Quote:Why have the LIBOR fiddlers been allowed to get off scot-free?

Have they or will there be further prosecutions ?

Quote:Why will the fines been paid by the bank customers or the taxpayer?

On the radio they said a lot of it will come out of the banks bonus fund, but at the end of the day its going to be the customers or shareholders(us) who pay..because who else is there?
jondf Plus
10 2.7k
6 Feb 2013 7:11PM

Quote:Insert word that rhymes with w****r...

Banker? ....er, hang on .....did I get that right? ((( Tongue )))
6 Feb 2013 7:55PM
You will not beat the old boys network, they control all they survey?SadSadSad
stevie Plus
13 1.2k 2 United Kingdom
7 Feb 2013 6:23AM
No chance of a firing squad, is there.....?
7 Feb 2013 7:34AM
It would only be the foot soldiers - the generals would have conveniently forgotten ever giving the orders !
User_Removed 6 48 1 United Kingdom
7 Feb 2013 8:52AM
One law for the top 5%, one law for the rest of us.

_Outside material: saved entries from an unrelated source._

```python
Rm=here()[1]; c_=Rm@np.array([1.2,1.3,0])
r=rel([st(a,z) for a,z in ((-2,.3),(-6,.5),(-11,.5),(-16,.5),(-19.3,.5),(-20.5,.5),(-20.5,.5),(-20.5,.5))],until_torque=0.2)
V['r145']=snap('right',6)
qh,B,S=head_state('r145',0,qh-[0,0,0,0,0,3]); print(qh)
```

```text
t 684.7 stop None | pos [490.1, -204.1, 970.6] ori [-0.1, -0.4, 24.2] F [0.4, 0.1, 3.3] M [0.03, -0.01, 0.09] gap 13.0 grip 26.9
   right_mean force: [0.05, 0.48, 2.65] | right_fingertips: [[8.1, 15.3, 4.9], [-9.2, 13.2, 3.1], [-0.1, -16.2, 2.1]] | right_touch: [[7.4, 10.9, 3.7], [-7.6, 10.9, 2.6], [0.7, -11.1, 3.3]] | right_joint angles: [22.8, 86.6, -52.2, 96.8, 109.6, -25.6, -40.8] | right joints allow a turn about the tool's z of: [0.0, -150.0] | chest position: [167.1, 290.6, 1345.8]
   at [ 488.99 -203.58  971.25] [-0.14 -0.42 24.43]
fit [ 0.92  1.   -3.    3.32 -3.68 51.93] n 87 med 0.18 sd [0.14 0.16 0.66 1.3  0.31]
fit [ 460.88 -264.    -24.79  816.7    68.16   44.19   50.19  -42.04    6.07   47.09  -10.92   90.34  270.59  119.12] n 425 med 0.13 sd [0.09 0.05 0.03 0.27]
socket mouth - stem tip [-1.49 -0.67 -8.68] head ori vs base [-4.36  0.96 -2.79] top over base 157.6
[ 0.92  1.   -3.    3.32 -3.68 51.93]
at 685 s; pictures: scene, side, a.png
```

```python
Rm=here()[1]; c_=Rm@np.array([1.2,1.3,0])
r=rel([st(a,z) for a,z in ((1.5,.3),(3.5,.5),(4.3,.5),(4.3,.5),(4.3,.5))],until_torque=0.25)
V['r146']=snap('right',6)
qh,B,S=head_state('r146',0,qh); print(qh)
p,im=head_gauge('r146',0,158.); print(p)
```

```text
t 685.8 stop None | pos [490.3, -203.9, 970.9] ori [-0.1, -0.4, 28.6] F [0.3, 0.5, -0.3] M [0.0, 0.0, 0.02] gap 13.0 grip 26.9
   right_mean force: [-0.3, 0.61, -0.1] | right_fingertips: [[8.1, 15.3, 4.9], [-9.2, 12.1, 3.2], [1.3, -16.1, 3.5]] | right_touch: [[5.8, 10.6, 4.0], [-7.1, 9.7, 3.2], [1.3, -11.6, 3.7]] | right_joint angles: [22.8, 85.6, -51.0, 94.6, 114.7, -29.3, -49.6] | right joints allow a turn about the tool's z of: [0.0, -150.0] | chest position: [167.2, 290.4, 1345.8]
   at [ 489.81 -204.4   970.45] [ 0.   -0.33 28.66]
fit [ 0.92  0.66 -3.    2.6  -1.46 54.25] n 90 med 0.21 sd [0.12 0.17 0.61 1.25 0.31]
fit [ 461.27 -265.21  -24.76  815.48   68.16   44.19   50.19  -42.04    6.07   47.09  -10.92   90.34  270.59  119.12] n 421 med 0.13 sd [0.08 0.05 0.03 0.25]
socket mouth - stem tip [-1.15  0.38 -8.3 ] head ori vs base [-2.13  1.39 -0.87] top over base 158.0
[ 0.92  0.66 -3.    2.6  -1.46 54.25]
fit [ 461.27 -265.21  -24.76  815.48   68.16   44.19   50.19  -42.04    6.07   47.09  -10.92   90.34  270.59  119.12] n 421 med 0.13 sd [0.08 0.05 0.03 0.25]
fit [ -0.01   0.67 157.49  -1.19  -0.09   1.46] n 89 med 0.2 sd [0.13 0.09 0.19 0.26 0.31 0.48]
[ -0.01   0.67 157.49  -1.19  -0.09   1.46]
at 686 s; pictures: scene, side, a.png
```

It's the same all over the world.
mikehit Plus
7 8.0k 13 United Kingdom
7 Feb 2013 9:31AM
I was speaking to one of local coppers a few years ago, and the issue of rfraud came up. Apparently the police approach to fraud investigation was that investigation was not worth pursuing unless it was greater than 20,000 and/or involved a public official. So in this case it seems there is 'one rule for them and one rule for us' with the top 5% more likely to be prosecuted.
JackAllTog Plus
7 4.5k 58 United Kingdom
7 Feb 2013 9:32AM
Its a disgrace that some crimes are now considered to complex to prosecute and said to not be in the public interest to pursue.

I believe its very much in the public interest to unravel such schemes, i just don't believe highly paid lawyers are be best people to do it as i don't believe there are enough lawyers who really are clever enough in an area to be worth their salary's at the higher end of the scale.
Much as I don't believe politicians are often smart or diligent enough to fully serve the country's interest .
Sometimes its only the press with their moral outrage that keep things in check - even against themselves when they are at fault.

And its down to us to keep reminding our appointed managers of their responsibilities.